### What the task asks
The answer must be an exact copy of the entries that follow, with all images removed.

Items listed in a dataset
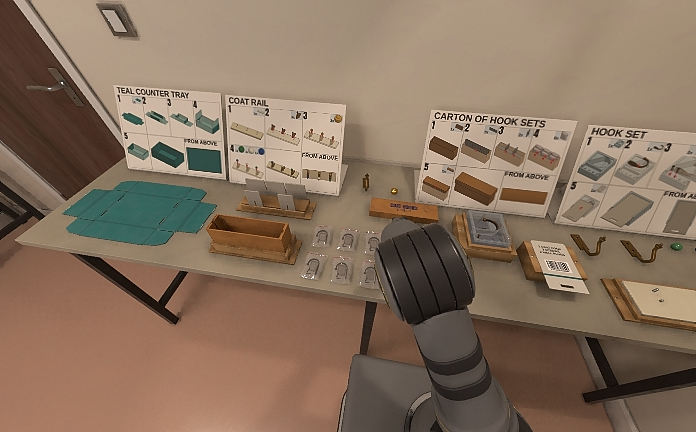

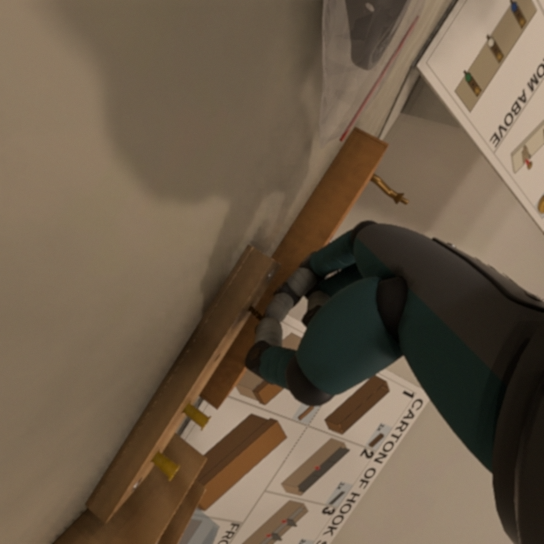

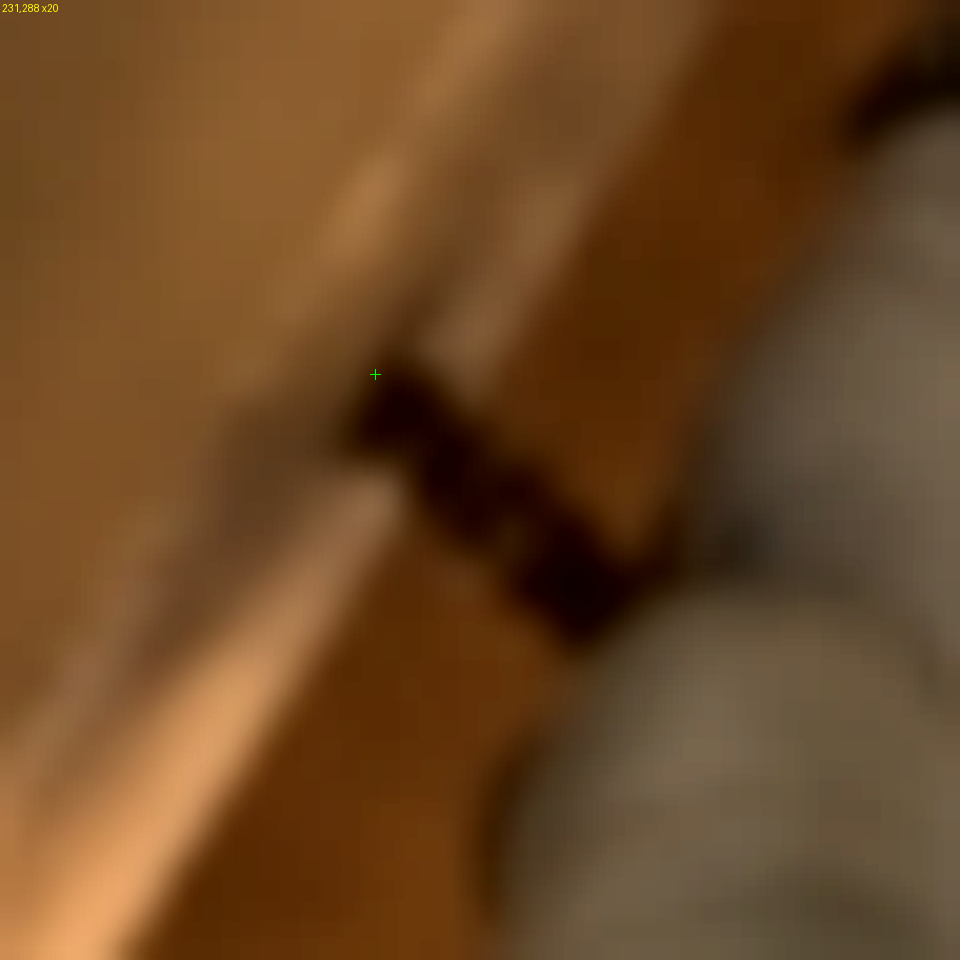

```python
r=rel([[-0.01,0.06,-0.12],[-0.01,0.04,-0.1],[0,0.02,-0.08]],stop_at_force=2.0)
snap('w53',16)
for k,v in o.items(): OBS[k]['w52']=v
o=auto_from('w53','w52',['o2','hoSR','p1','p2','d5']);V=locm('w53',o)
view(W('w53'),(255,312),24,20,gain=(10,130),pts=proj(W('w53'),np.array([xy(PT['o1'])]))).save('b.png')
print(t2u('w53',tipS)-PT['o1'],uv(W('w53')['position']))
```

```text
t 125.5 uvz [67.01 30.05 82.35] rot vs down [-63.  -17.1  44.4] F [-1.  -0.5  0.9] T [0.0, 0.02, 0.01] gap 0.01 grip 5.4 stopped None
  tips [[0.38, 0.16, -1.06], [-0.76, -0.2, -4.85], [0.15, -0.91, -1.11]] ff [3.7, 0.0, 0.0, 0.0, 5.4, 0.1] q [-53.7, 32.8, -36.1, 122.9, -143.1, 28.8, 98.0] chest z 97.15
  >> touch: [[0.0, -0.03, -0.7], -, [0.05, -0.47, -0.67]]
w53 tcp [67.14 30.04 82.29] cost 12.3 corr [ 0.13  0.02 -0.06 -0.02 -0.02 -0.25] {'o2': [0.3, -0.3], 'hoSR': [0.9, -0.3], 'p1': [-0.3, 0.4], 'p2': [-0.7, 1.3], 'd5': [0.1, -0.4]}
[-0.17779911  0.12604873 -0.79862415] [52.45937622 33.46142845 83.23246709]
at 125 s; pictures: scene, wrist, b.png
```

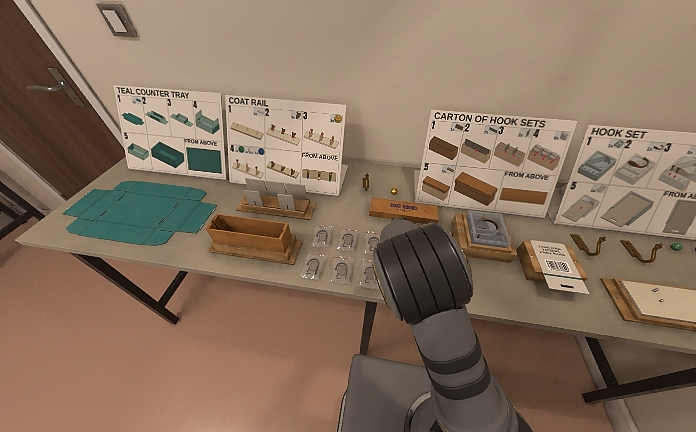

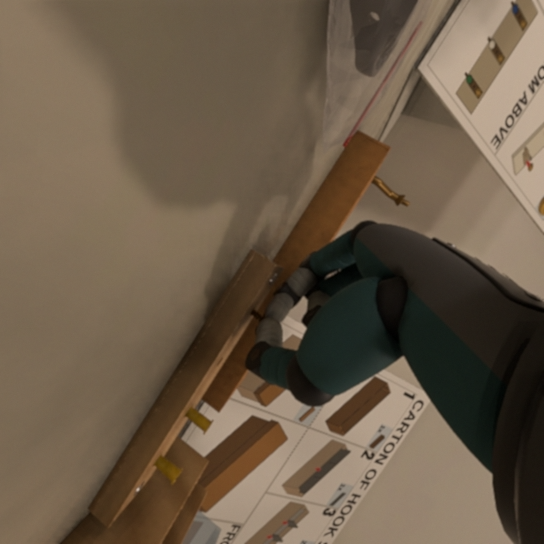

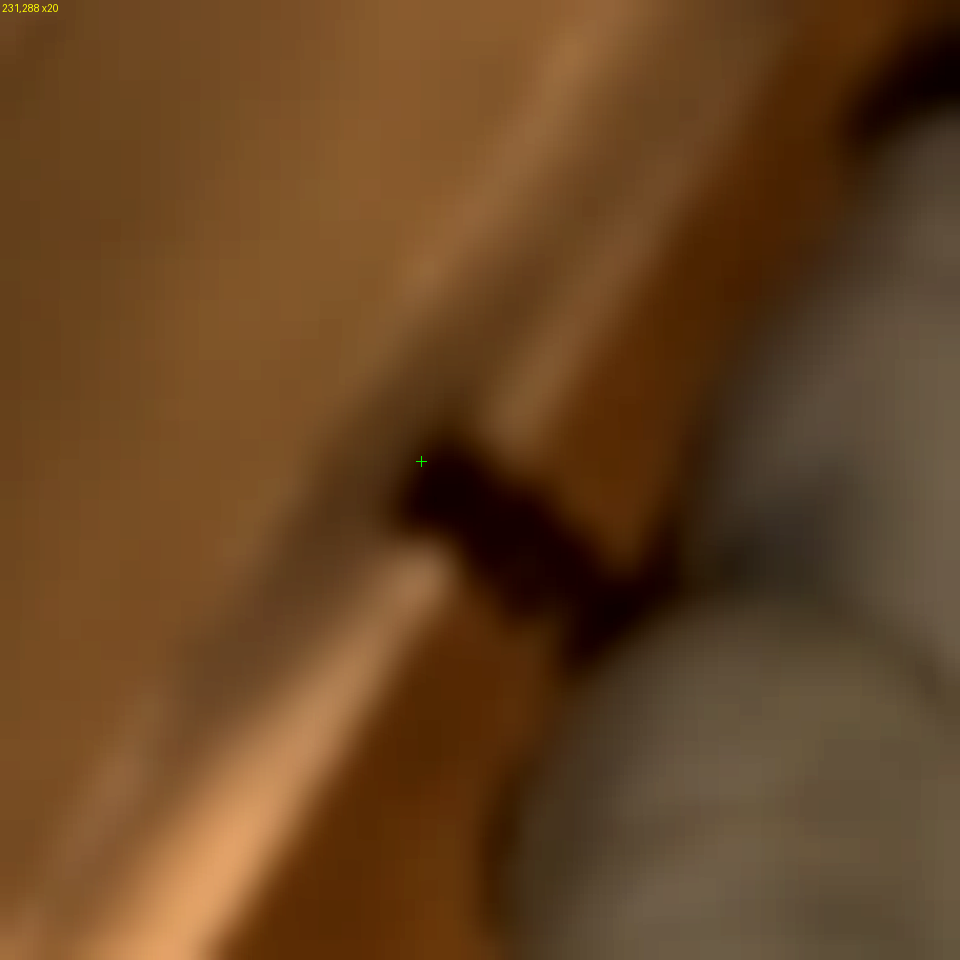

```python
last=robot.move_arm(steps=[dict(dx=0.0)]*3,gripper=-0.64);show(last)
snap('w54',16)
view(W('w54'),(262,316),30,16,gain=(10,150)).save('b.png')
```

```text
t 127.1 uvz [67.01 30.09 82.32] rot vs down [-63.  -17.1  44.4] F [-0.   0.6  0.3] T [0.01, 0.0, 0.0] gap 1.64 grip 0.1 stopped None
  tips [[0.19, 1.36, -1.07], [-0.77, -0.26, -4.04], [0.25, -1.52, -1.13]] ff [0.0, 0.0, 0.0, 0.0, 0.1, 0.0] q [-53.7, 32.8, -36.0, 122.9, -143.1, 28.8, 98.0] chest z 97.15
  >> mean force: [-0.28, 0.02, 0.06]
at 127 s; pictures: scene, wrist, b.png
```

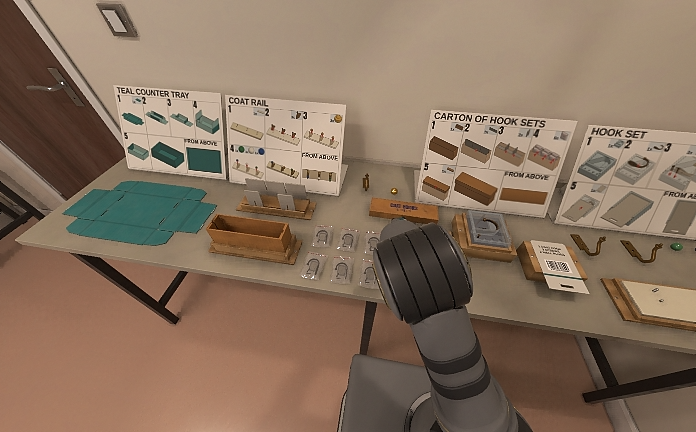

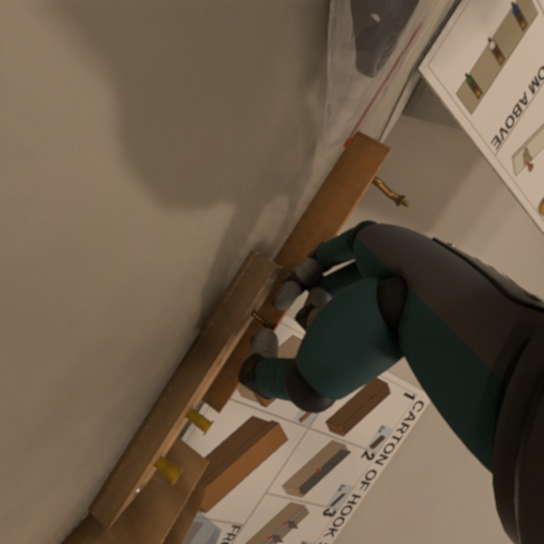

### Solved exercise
```python
r=rel([[-0.01,0.06,-0.12],[-0.01,0.04,-0.1],[0,0.02,-0.08]],stop_at_force=2.0)
snap('w53',16)
for k,v in o.items(): OBS[k]['w52']=v
o=auto_from('w53','w52',['o2','hoSR','p1','p2','d5']);V=locm('w53',o)
view(W('w53'),(255,312),24,20,gain=(10,130),pts=proj(W('w53'),np.array([xy(PT['o1'])]))).save('b.png')
print(t2u('w53',tipS)-PT['o1'],uv(W('w53')['position']))
```

```text
t 125.5 uvz [67.01 30.05 82.35] rot vs down [-63.  -17.1  44.4] F [-1.  -0.5  0.9] T [0.0, 0.02, 0.01] gap 0.01 grip 5.4 stopped None
  tips [[0.38, 0.16, -1.06], [-0.76, -0.2, -4.85], [0.15, -0.91, -1.11]] ff [3.7, 0.0, 0.0, 0.0, 5.4, 0.1] q [-53.7, 32.8, -36.1, 122.9, -143.1, 28.8, 98.0] chest z 97.15
  >> touch: [[0.0, -0.03, -0.7], -, [0.05, -0.47, -0.67]]
w53 tcp [67.14 30.04 82.29] cost 12.3 corr [ 0.13  0.02 -0.06 -0.02 -0.02 -0.25] {'o2': [0.3, -0.3], 'hoSR': [0.9, -0.3], 'p1': [-0.3, 0.4], 'p2': [-0.7, 1.3], 'd5': [0.1, -0.4]}
[-0.17779911  0.12604873 -0.79862415] [52.45937622 33.46142845 83.23246709]
at 125 s; pictures: scene, wrist, b.png
```




```python
last=robot.move_arm(steps=[dict(dx=0.0)]*3,gripper=-0.64);show(last)
snap('w54',16)
view(W('w54'),(262,316),30,16,gain=(10,150)).save('b.png')
```

```text
t 127.1 uvz [67.01 30.09 82.32] rot vs down [-63.  -17.1  44.4] F [-0.   0.6  0.3] T [0.01, 0.0, 0.0] gap 1.64 grip 0.1 stopped None
  tips [[0.19, 1.36, -1.07], [-0.77, -0.26, -4.04], [0.25, -1.52, -1.13]] ff [0.0, 0.0, 0.0, 0.0, 0.1, 0.0] q [-53.7, 32.8, -36.0, 122.9, -143.1, 28.8, 98.0] chest z 97.15
  >> mean force: [-0.28, 0.02, 0.06]
at 127 s; pictures: scene, wrist, b.png
```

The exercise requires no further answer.